Fifteen minifigs of the whole Scranton crew, plus Garbage the cat, is a genuinely generous roster. The Jell-O stapler and Andy's fist-hole in the wall made me grin out loud. If you've never watched a single episode, though, a lot of the charm just won't land, and you'll mostly notice the sticker sheet.
Best for: Devoted fans of The Office who want the whole Scranton branch on a shelf
What it is
The Office is one of those LEGO® sets where the finished thing matters less than everything hiding inside it. It's a cutaway of the Dunder Mifflin Scranton branch, and the real reward is populating it with the fifteen minifigs LEGO packed in. You get Michael, Dwight, Jim, Pam, Ryan, Angela, Oscar, Kevin, Stanley, Kelly, Phyllis, Meredith, Creed, Toby and Darryl, plus a tiny grey figure of Angela's cat Garbage. That's a lot of faces, and seeing them all lined up at their desks is the moment the whole thing clicks. This is fan service done with real care, and if you know the show, you'll keep finding little jokes for days.
The catch
Now for the honest bits. There are roughly 63 stickers on the sheet, which is a genuinely high count for a set of around 1,165 pieces, and lining them up neatly on grey panels takes patience and a steady hand. The build itself is not going to challenge you either. It's mostly straightforward office walls and desks, so if you build for the engineering and the satisfying techniques, this one will feel flat. At its original 119.99 dollars it was fair value for the piece count and that stack of minifigs, but it retired at the end of 2024 and now tends to sell above retail, so the deal has softened. Go in knowing you're paying partly for nostalgia, not for a demanding build.
Who it's for
So who should grab this one. If The Office is comfort viewing for you, or someone in your house quotes it constantly, this is an easy yes, because the joy is in the details and the character lineup, not the bricks. Display it with the roof off and it becomes a little diorama you'll keep rearranging. If you've never watched it, or you build mainly for clever mechanics and interesting parts, I'd let this one pass, because you'd be paying for jokes you don't have the context for. It won't wow a stranger on a shelf, but for the right person it's one of the most charming pop culture sets LEGO has made. The Brickset community landed it at 4.4 out of 5, and I think that's about right.
The parts story
What the build is actually like, and the pieces worth knowing about.
Building this is calm and quick, around three hours, and it flows in clear stages. You lay down the floor and the outer walls first, then work through the reception area, the bullpen of desks, the conference room and the break room, adding each character's little props as you go. That's actually the fun of it. You're constantly stopping to place a specific Easter egg, so the pace stays light even though the technique never gets ambitious. The back wall and roof section lifts cleanly away, which is the smart bit of design here, because it means you can reach in to swap and pose the minifigs without knocking the whole thing apart.

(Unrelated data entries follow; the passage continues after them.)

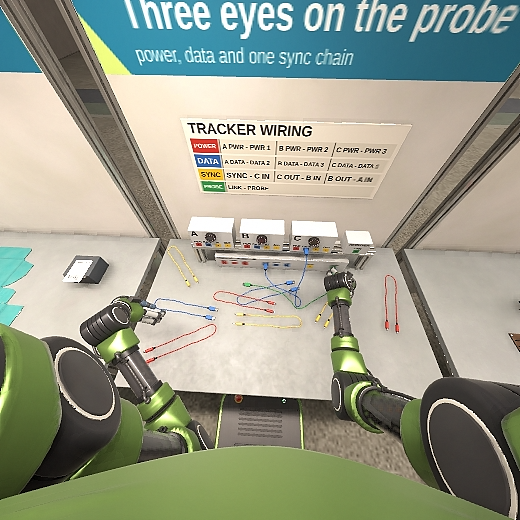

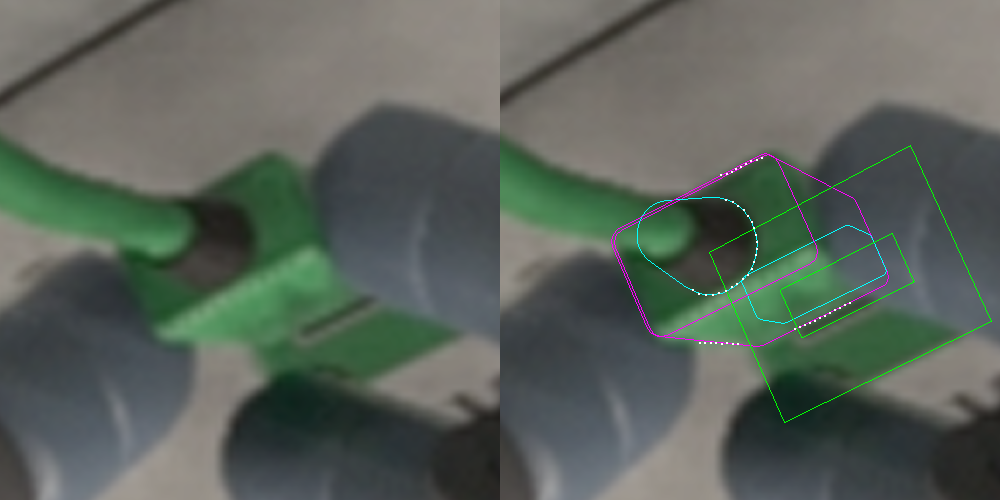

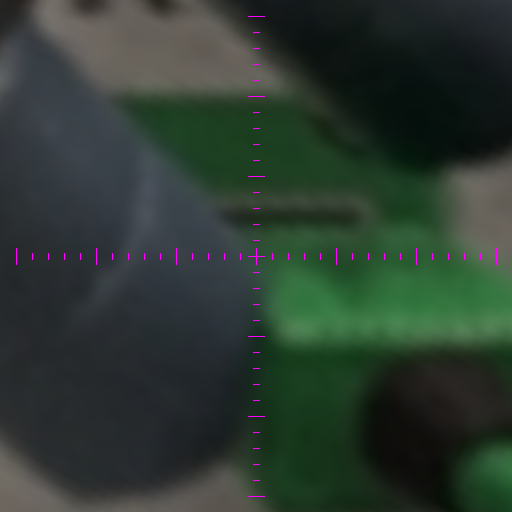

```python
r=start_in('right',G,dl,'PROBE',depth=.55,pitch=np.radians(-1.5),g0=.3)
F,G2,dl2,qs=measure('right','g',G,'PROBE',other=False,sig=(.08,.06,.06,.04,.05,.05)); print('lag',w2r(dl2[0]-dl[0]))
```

The pieces themselves are more about printing and props than rare molds. The value story is really the fifteen minifigs plus Garbage the cat, a huge character count that would cost a fortune to assemble on the secondary market alone. The joy is in the tiny accessories: Jim's stapler set in translucent yellow Jell-O, the Dundie award, a Schrute buck, the golden ticket, Dwight's megaphone, Stanley's crossword, and the little fist-shaped hole Andy punched in the wall. Set against roughly 1,165 pieces, a big chunk of which are plain grey panels and desk elements, the parts value leans heavily on those printed extras and the sheer number of figures rather than anything a MOC builder will raid the box for.
Fun facts
- 01The set started life as a fan submission on the LEGO Ideas platform before LEGO turned it into an official product.
- 02Fifteen minifigs plus Garbage the cat gives it one of the largest single-set character rosters LEGO has ever released.
- 03The whole back wall and roof section is removable so you can reach in and rearrange the Scranton crew at their desks.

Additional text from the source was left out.